Empire State of Mind

For decades, the city of New York and its boroughs are known for its high level of high school basketball. Although he knows he won't change the image, Holy Trinity Diocesan quarterback Christopher Laviano is hoping to show that good football players can come out of the Big Apple.

NEW YORK - It's known by some as the capitol of the world, the city that never sleeps and the Big Apple. Walk through any of the five boroughs and through the estimated 8.2 million people compacted into 350 square miles, it's evident why the city of New York draws so much international attention.

But growing up on Long Island and minutes away from the epicenter of the country, Holy Trinity Diocesan quarterback Christopher Laviano simply views the hustle and bustle as part of a normal, daily routine.

"I don't know anything different," Laviano said, "and that's perfectly fine with me."

Although he is a lifelong New Yorker, Laviano's childhood sounds more Midwestern than anything. Growing up with two brothers and two sisters in a neighborhood full of kids his age, Laviano would constantly have games of football and baseball going on in his backyard during the summer.

"Our house was the place everyone wanted to come to," he said. "My mom is the kind of mom that would have everyone stay over for dinner and barbeque. We have a nice homely atmosphere."

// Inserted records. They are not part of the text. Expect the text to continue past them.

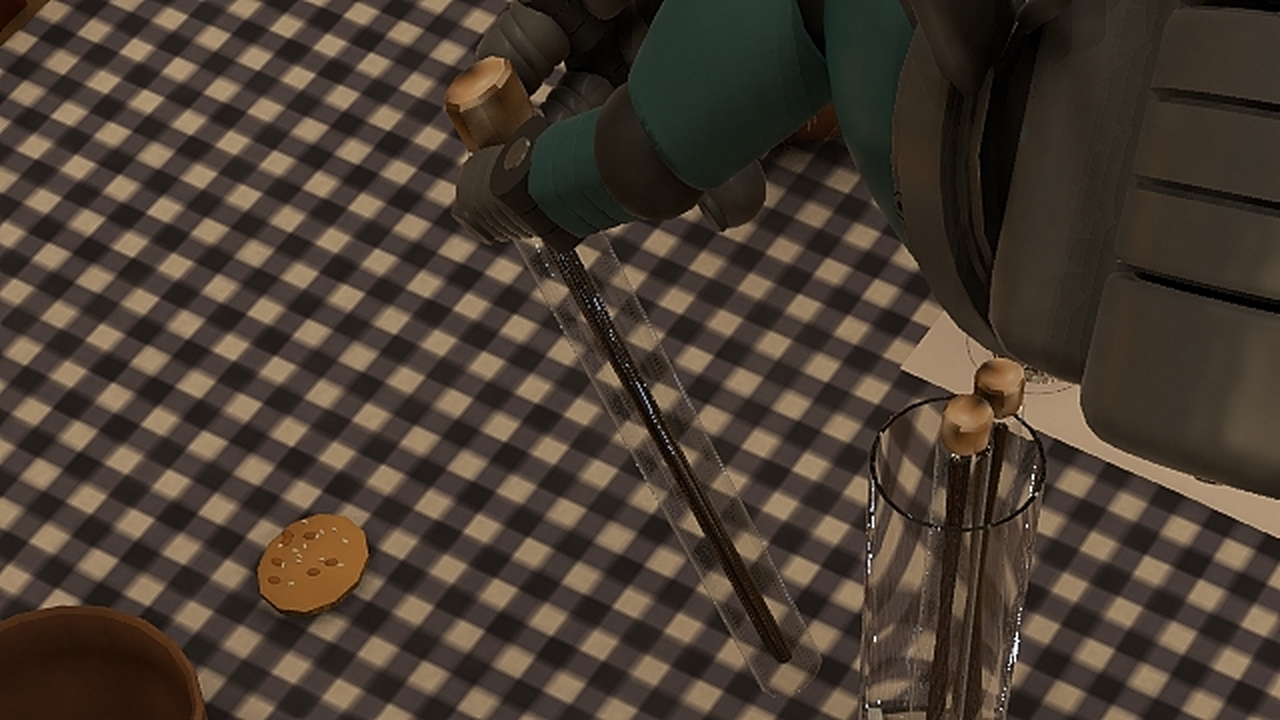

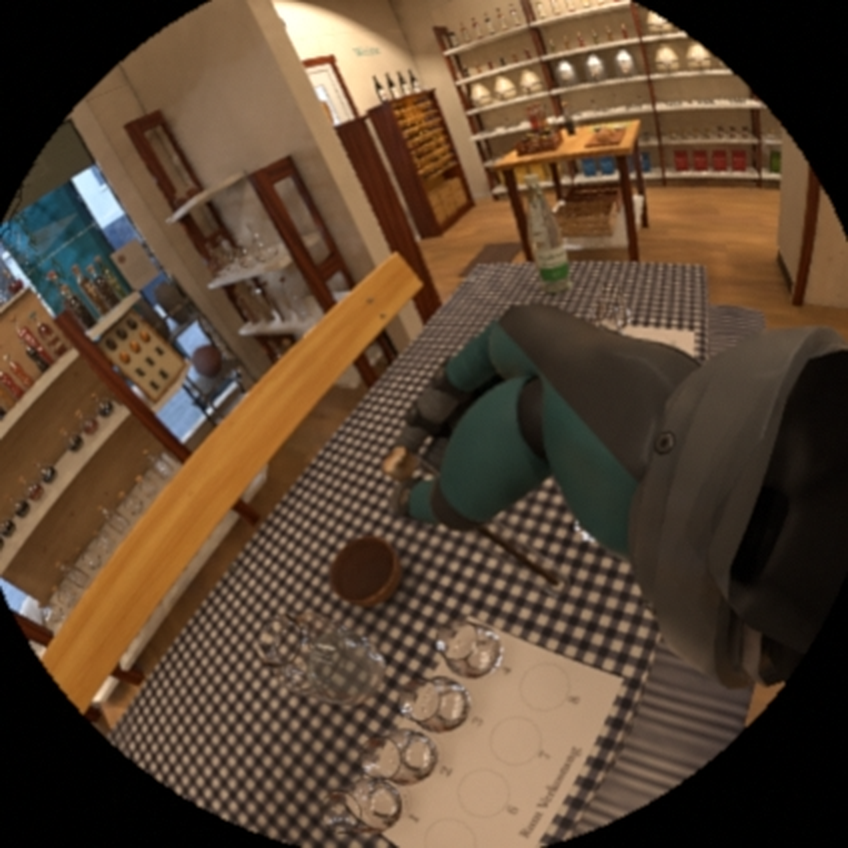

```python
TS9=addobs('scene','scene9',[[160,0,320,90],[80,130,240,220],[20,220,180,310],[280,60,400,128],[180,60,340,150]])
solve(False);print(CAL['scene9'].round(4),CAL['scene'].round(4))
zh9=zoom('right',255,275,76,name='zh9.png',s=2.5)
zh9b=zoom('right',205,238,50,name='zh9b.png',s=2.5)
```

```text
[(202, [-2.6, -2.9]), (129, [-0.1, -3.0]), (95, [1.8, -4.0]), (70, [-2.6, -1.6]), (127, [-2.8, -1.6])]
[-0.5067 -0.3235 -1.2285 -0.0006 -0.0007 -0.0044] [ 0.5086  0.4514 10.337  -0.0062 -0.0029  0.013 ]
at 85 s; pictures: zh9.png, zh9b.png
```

It's that upbringing that has allowed Laviano to break a surprising trend of college football futility in Gotham City.

Despite being the most populated city in the country, top-rated Division 1 recruits coming out of the inner city and its nearby areas are rare. In the class of 2012, only 11 high school seniors from the state of New York were rated three stars or better. Of that group, only three came from New York City and all three committed to Syracuse.

Most of the state's Division 1 recruits last year came from Milford Academy – a post graduate school located between Syracuse and Albany in upstate New York.

"In this area, basketball is the number one sport," said Laviano. "It's hard to get recruited out of New York. To get this kind of interest, it's like a dream come true, but it didn't happen overnight. I really had to work at it."

The work has been twofold. For one, Laviano – 6-1, 175 pounds – has spent hours upon hours working at fine tuning his game for a high school team that went 3-6.

The other part is travel, as Laviano has visited multiple campuses along the East Coast, Notre Dame and even traveled to Dallas for the Elite 11 quarterback competition, hoping to showcase his skills to a new part of the country.

"Obviously it's a challenge and it's hard to get our game out there to really show people what you can do," said Laviano. "There are so many kids trying to get recruited, but getting the opportunity to throw in front of the right people gives you a chance to show where you belong, no matter where you are from."

That exposure has already helped Laviano pick up two out-of-state BCS scholarship offers, as ACC school Boston College and Big East school Rutgers have both extended him an offer. He's impressed both schools so much that each one has kept recruiting him hard despite having its coaching staff overhauled.

"Those are the two schools that have seen me throw and both schools have been really supportive," said Laviano. "Rutgers loved my film and when they offered, I knew what my potential was. I had a great workout with them last summer."

While two offers are nice, Laviano is hopeful for more following a spring evaluation period where he said he's expecting to throw for coaches from Michigan State, North Carolina and Purdue. He also has been hearing from Wisconsin, which is still searching for a scholarship quarterback for the 2013 class.

"I spoke to coach Thomas Hammock a month ago and I am going to head down to their camp," said Laviano. "They weren't going to make it to my school, but they were definitely interested enough to have me come down to one of their one-day camps."

Laviano recognizes he is a long shot to get an offer, considering who the Badgers are currently recruiting at the position and the number of quarterbacks on the depth chart, but is intrigued by getting a chance to compete for a school that has won back-to-back Big Ten championships.

"I like the style of football they run," Laviano said. "They run the ball as much as anyone in the game. I am a fan of running the ball because it opens up the passing game, and they do it as well as anybody. I love the pro-style offense. They did a great job with Russell Wilson and I could care less about the weather. If I could throw in front of them and they like my stuff, why not consider them?"

Although his team went through a rough patch, it doesn't damper Laviano's overall body of work. Having started on the varsity level since his freshman year, Laviano helped lead deep runs into the state playoffs as a freshman and sophomore behind a big offensive line. Last year despite the struggled, Laviano completed 139 of 232 passes for 1,713 yards, 14 touchdowns and nine interceptions.

Now he's viewed as one of the team's leaders of a team that had eight starting sophomores last season.

"You have to face adversity sometime in your life," Laviano said. "I unfortunately got a little taste of it. I think we benefited from it because we have eight returning juniors and a confident offensive line that is in the weight room every day. We have sophomores putting up weight numbers bigger than I have seen in three years.

"We don't want to lose. We know what's it like to lose, but we're going to bounce back."

It's a motto and a thought symbolic of a true New Yorker.